Shortly after five this morning, I offered my two-year-old son John the chance to take part in an experiment. He has recently become a ship owner. The ship in question is about a foot tall, made of brightly coloured plastic, and crewed by a rascally bunch of polymer pirates, few of whom retain all their birth organs. The experiment was as follows. If John would consider returning to sleep, I was prepared to place the ship in his cot. The proximity of the ship would engender pirate dreams. I would simultaneously return to my own bed and solicit (by unspecified techniques) pirate dreams, too.
We could then meet up and together undertake piratical adventures before breakfast. Digging up buried doubloons, scuttling Spanish galleons, swinging from yardarms in order to board rival privateers: that kind of thing. John gave the matter some thought, and after tough negotiation, agreed. We launched ourselves back into semiconsciousness, bound for a Caribbean rendezvous.
The almost limitless openness of the young child’s mind is both an inspiration and a lesson. An inspiration, because the range of the possible stretches away like starlight; a lesson, because it reminds us just how tightly closed we normally keep our own minds. My suggestion would have been dismissed as irritating and fatuous by anyone much above the age of seven; John, though, was prepared to give it a try. He allowed the possibility.

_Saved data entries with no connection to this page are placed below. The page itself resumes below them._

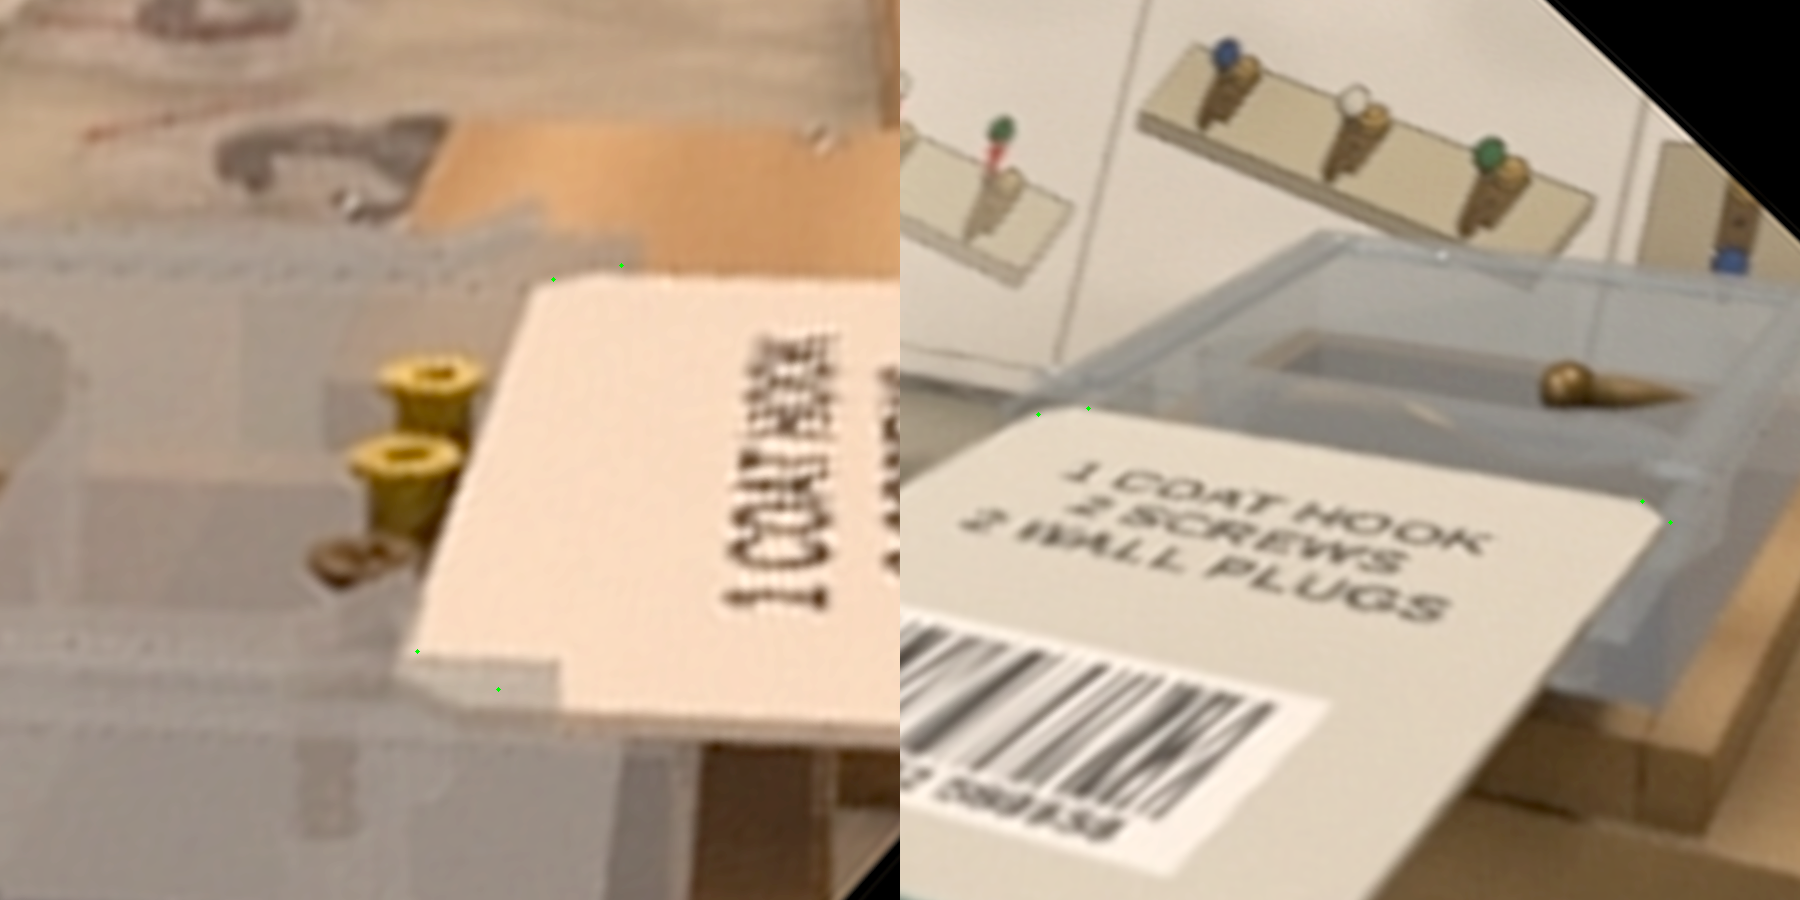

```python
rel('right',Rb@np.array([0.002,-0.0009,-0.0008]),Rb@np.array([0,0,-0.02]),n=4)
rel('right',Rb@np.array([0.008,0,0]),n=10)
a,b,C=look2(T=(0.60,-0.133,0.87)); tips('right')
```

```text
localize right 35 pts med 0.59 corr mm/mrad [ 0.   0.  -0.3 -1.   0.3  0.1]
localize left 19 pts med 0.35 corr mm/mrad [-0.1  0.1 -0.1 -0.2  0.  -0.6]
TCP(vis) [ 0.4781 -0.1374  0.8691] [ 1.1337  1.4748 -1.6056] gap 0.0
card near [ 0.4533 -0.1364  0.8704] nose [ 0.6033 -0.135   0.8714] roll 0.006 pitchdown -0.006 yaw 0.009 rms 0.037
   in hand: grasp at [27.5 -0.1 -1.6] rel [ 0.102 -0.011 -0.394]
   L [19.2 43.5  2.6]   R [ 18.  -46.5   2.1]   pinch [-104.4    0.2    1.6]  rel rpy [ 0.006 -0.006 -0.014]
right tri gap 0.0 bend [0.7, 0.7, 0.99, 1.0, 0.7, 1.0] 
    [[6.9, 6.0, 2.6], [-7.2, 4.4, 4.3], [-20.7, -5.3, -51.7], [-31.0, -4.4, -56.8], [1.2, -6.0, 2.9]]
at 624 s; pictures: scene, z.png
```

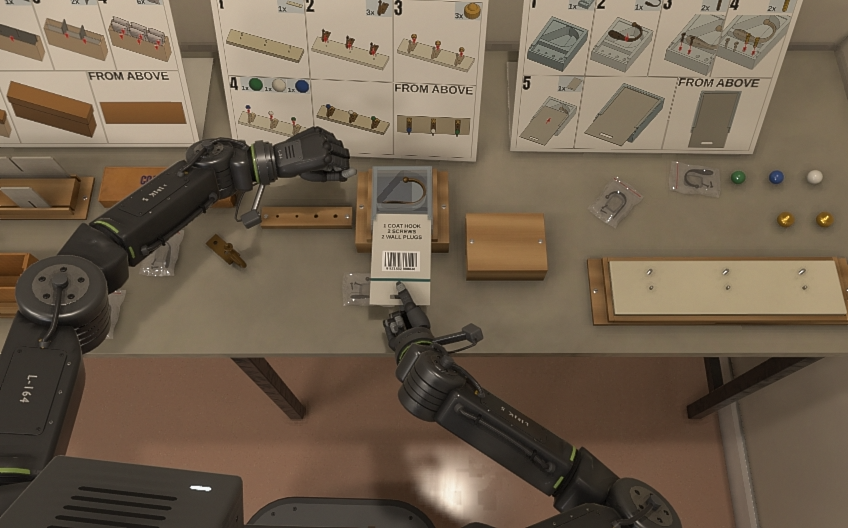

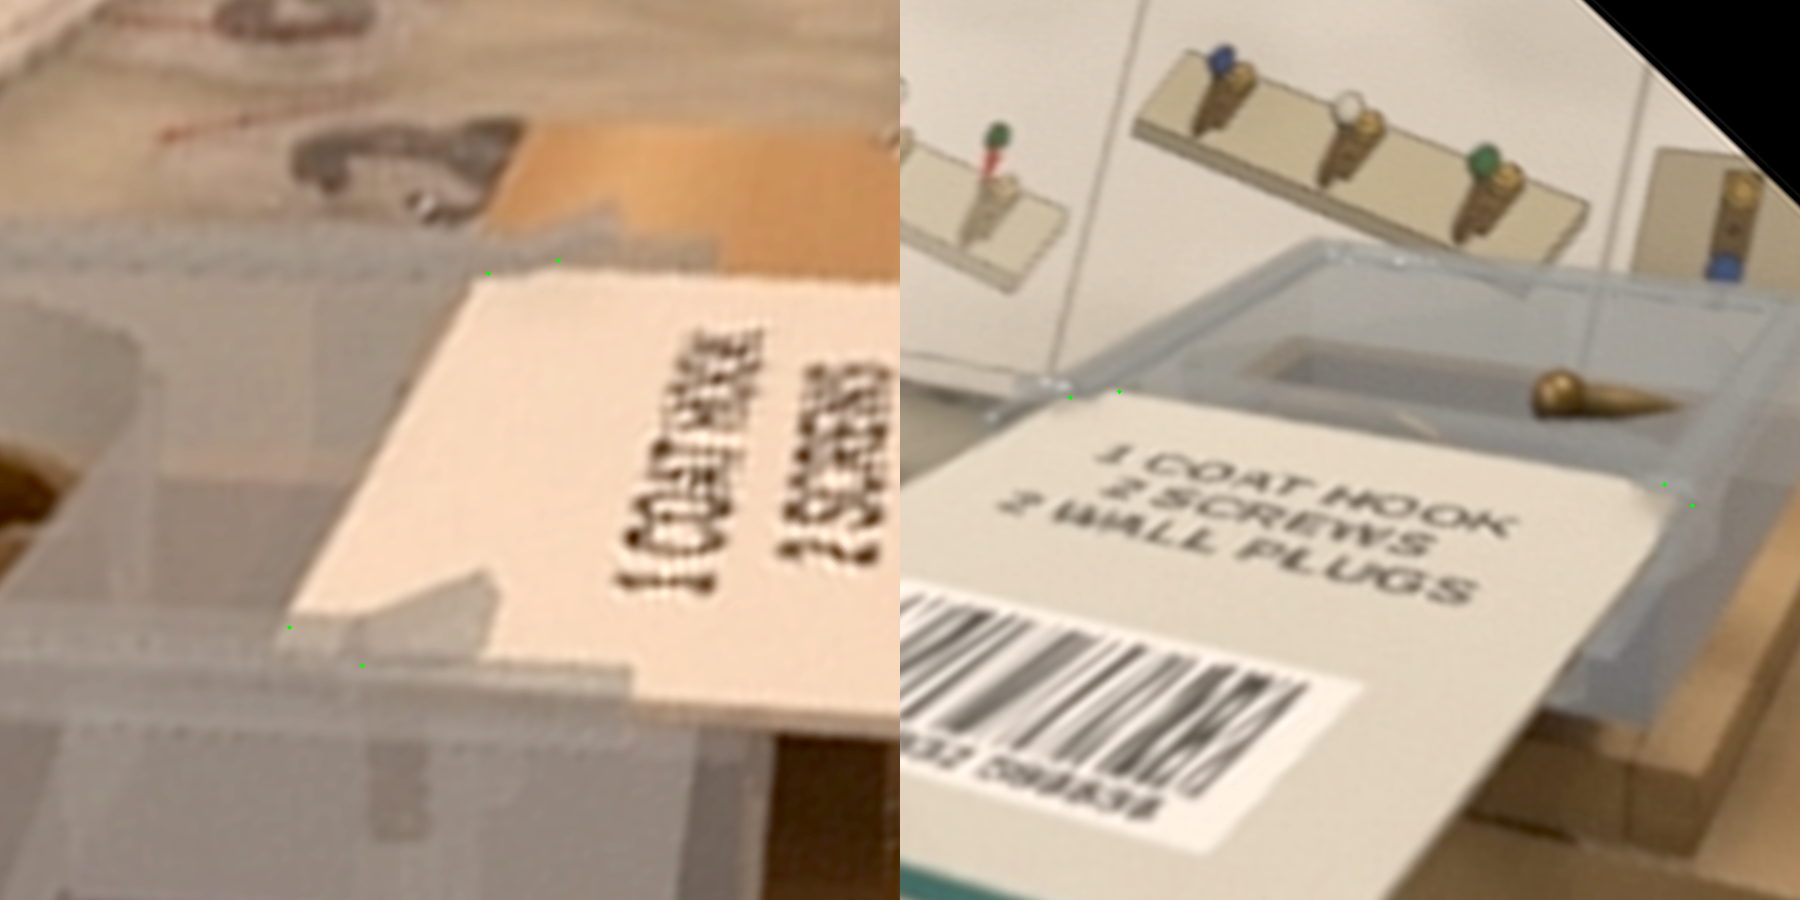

When I taste with others, one of the qualities I admire most is the readiness to ‘allow the possibility.’ This doesn’t mean suspending critical faculties: allowing the possibility is the starting point, but the wine still has to convince and impress over the course of its journey from bottle to stomach. What I like in others is aesthetic width. Let no beauty go unremarked; give every felicity its chance to delight.

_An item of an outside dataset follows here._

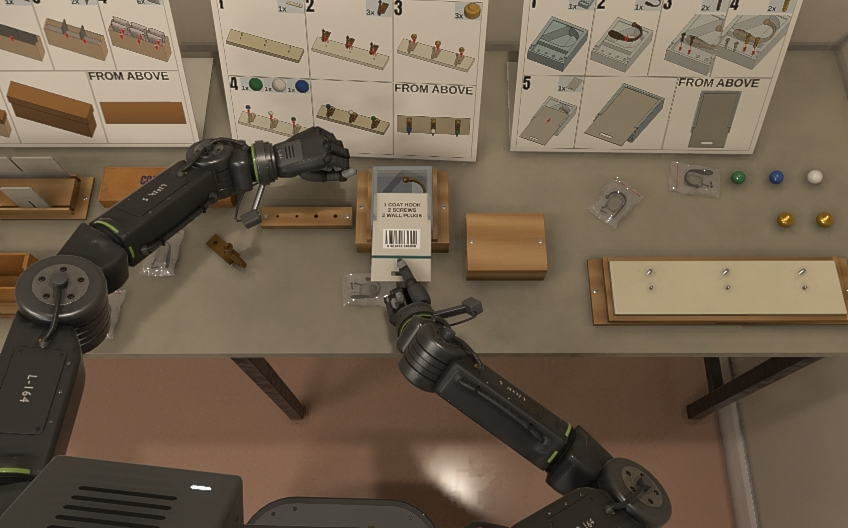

Consider Jura. This is a region where a sizeable percentage of all white wines are given controlled oxidation, and where reds are so pale that they are often described as ‘coral’. Most would last seconds before being shown the sink in the context of competitive Anglophone wine shows, yet the best have a beauty that is all the more compelling for its singularity. Sulphur notes, horsey brettanomyces yeast characters (‘brett’), and the distinctive sweetcorn-like odour of dimethylsulphide (DMS) are all regarded as faults when they appear palpably in wines, yet sulphur is welcomed as a trait in Burton-style real ales; brett is a vital component of the flavour spectrum of Belgian lambic and gueuze beers; and popular British lagers are defined by their aromatic DMS component. Taking exception to these traits as wine faults is, for catholic British drinkers, learned behaviour.

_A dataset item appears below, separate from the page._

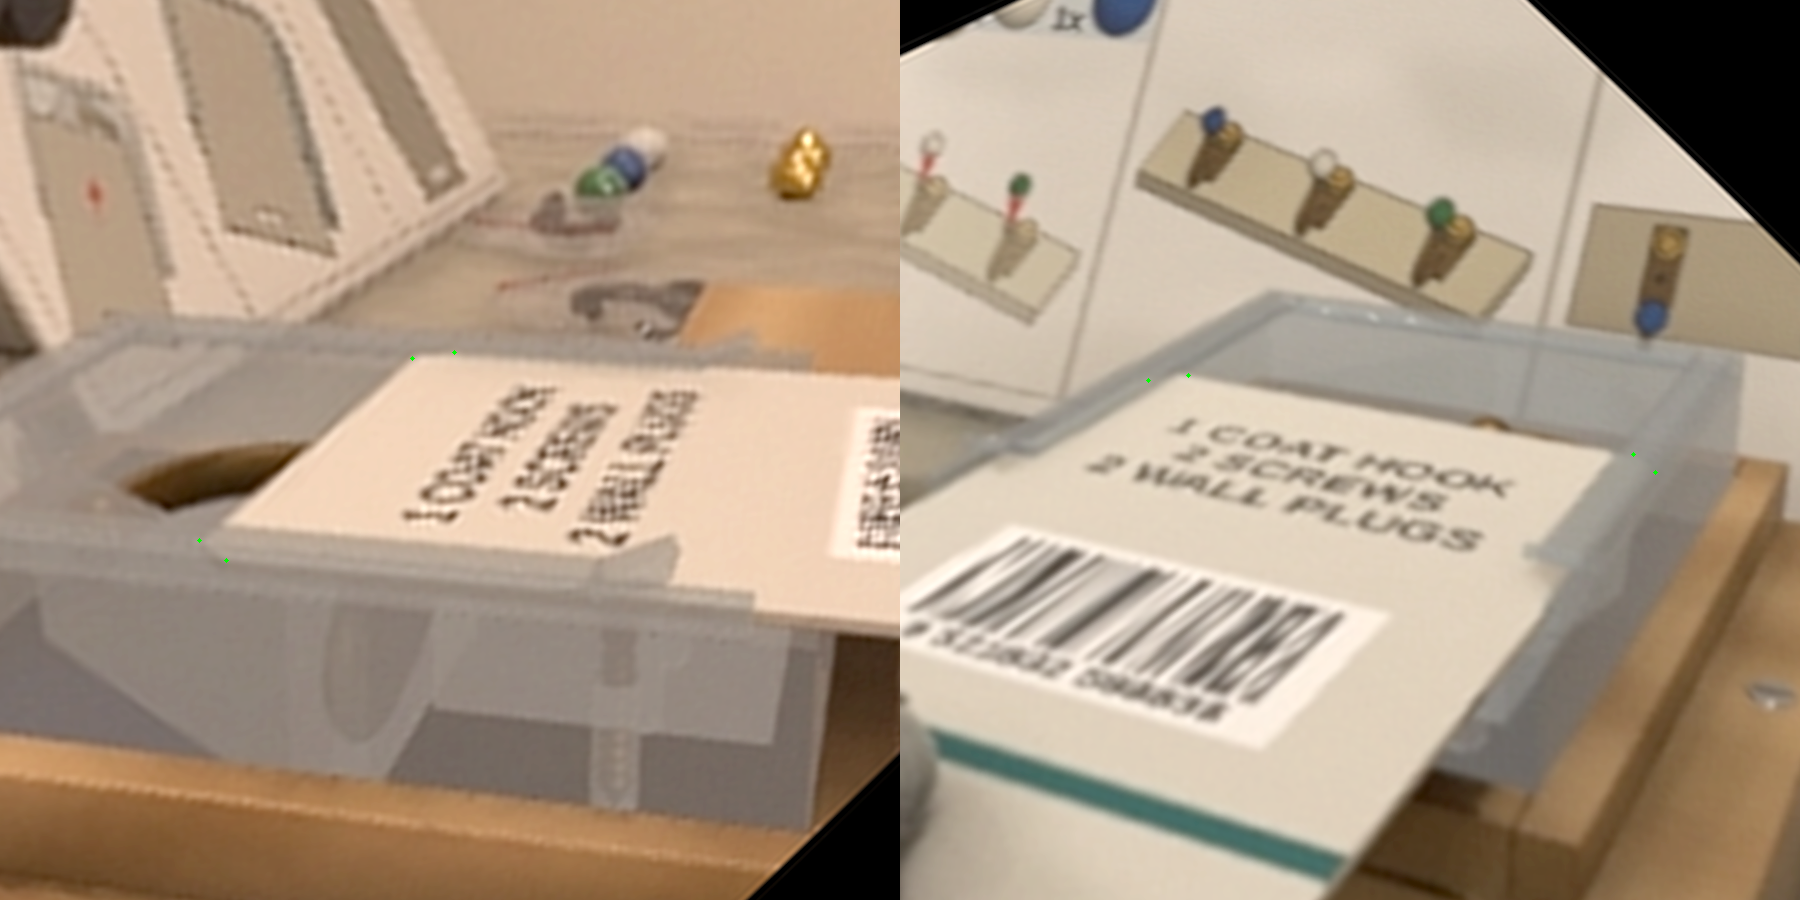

Nothing closes minds more adroitly than fashion. In my callow years, I thought that fashion was limited to the sillier forms of dressing up; as my fifth decade draws on, I have realised that fashion is a vast counter-current of stupidity, eddying to and fro in every aspect of human activity like bilge water in the hull of our communal intelligence. In contrast to political fashions, wine fashions don’t cost lives, but they exist nonetheless. The fashionable forms of excellence in red wine barely need iteration: they are modelled, to be over-schematic, on the flavour profile of merlot from St- Emilion or Pomerol, combined with the aromatic and textural legacy of expensive new French oak barriques. That’s the ‘look’ for much international fine wine, whether it be Chianti, Chilean syrah, or Californian cabernet. Beside that ‘look’, the red wine in front of me is Quasimodo.

It’s 1988 Cabassaou from Domaine Tempier in Bandol. It’s magnificent. And like nothing else on earth. The colour is dark red-black; there’s even a little lingering opacity. The aromas are complex. Where do they take you? Rabbit burrows and beehives; pine groves on hot hillsides; a garden where contadini are preparing tomato paste for the winter; the rosehips that my brothers and I used to dismember in order to make our very own itching powder. Of what other red wine in the world can that be said? As with all great wines as they breast their summits, the aromas modulate in the glass, growing more harmoniously fragrant and refining the wine’s singularities towards a qualified sweetness underpinned by honey, treacle, malt.
On the palate, the wine retains great weight, presence, intensity, and density; the tannins have the quality of wellworn leather, and its acidity is ripe, vivid, and rounded. In a way, it strikes me as being France’s answer to a great Barolo, though it’s softer and fuller than craggy, piercing Barolo can ever be. There’s a sumptuousness seeping into its pores behind the leather and the crushed stone; it has, too, the natural hip-swinging balance of the great vintage to it. Yet I can imagine many drinkers disdaining its oddities.
Isn’t this simply mourvèdre doing its thing? Not really. Spain’s monastrell wines can be ferocious by dint of solar force, but they are usually built on a core of more conventional blackberry fruit; so, too, with mourvèdre in Roussillon (as, for example, in Jean Gardiés’s magnificent La Torre). Mataro mingles tar with the fruits. Even in Châteauneuf, most daringly in Beaucastel’s famous Hommage, the notes are different, although the structuring force can be as fierce. No: the singularity is Bandol itself, that seadazzled amphitheatre where the vines rummage in the petrified bones of Jurassic sea-crocodiles. Maybe it’s a pirate wine, there to teach us broadmindedness. I must tell John.